She is smart, well-versed in domestic and foreign-policy issues, revels in working things out and commands strong loyalty. She also is overly suspicious, insular, often nontransparent and disposed to cutting corners. She has a history of reaching across the partisan divide, yet, as the Republican convention in Cleveland last week showed, is despised by many in the opposing party.

QuickTake How the U.S. Elects Its Presidents

Comparisons inevitably are made with Bill Clinton and Barack Obama. She lacks her husband's keen political instincts and persuasive talents as a campaigner. But she is more direct and disciplined.

Representative Peter King, a New York Republican who knows both Clintons fairly well, sees another difference: "Hillary listens."

In contrast with Obama, she is much more interested in the mechanics of governance and politics. She lacks his ability to inspire and embrace bolder agendas.

The questions over the 15 weeks until Election Day will focus on her philosophy, experience, judgement and, if Donald Trump has his way, integrity.

In a column in the Guardian, Jill Abramson, the former executive editor of the New York Times and an expert on money and politics, concluded that Clinton is "honest and trustworthy."

During this campaign every reliable fact-checker has found she has been much more truthful than Trump. Yet, too often, she seems to convey a sense that she feels above normal rules. Her use of a private e-mail server while secretary of state was not, as the FBI concluded, a prosecutable offense. But it was "careless," as FBI Director James Comey declared, and her real rationale was to keep some of her official correspondence from adversaries.

On domestic issues and the economy, she is as liberal as Obama. She will stress proposals such as public-private partnerships. More important, she'll be willing to cut deals. As a senator, she forged relations with Republican colleagues including the maverick John McCain and the conservative Trent Lott.

"She has a real appreciation of how to work across the aisle," former Senate Democratic Leader Tom Daschle says.

On foreign policy she is more hawkish than Obama. She supported the Iraq War, led the international effort to intervene in Libya -- according to a book by Jonathan Allen, she once thought the latter would be her "signature issue" -- and wants a more robust policy in Syria.

She is loath to admit mistakes. It took her years to acknowledge that the Iraq War vote was wrong. She still gets defensive about Libya, even though it has become a a terrorist haven and Obama has expressed regret. (Among the gifts that Hillary-hating Republicans have given her is focusing on the tragedy at the diplomatic outpost in Benghazi, for which she was found to bear no responsibility, and letting her off the hook for the overall Libya policy.)

As secretary, she competently handled many challenges, but produced no big accomplishments or evidence that she is a major strategic thinker. Michael O'Hanlon, a national security scholar at the Brookings Institution, says her tenure was "more solid than spectacular."

If elected president, she'll be sure to name superb talents for substantive posts. She was a real champion of the late Richard Holbrooke, a brilliant foreign policy strategist who was known to be difficult.
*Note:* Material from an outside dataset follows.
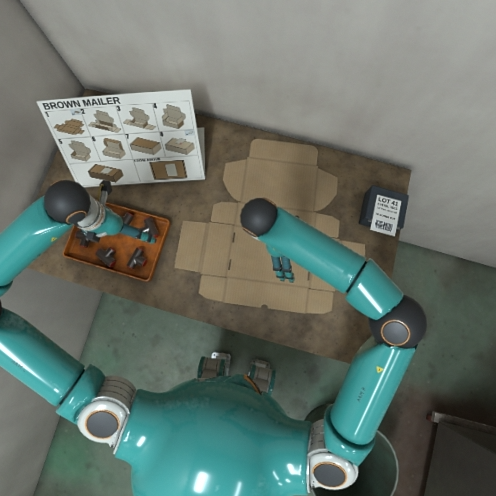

She would put a special emphasis on the most qualified women, perhaps persuading Health and Human Services Secretary Sylvia Burwell to move over to Treasury -- anyone from Wall Street is a political non-starter -- and maybe tapping the national security expert Michelle Flournoy for defense.

Whether she would find equally able White House aides of the kind who might challenge her -- the "two or three sons of bitches" that John F. Kennedy said a president needs -- rather than just long-time loyalists is a private concern of prominent Democrats who support her.

This column does not necessarily reflect the opinion of the editorial board or Bloomberg LP and its owners.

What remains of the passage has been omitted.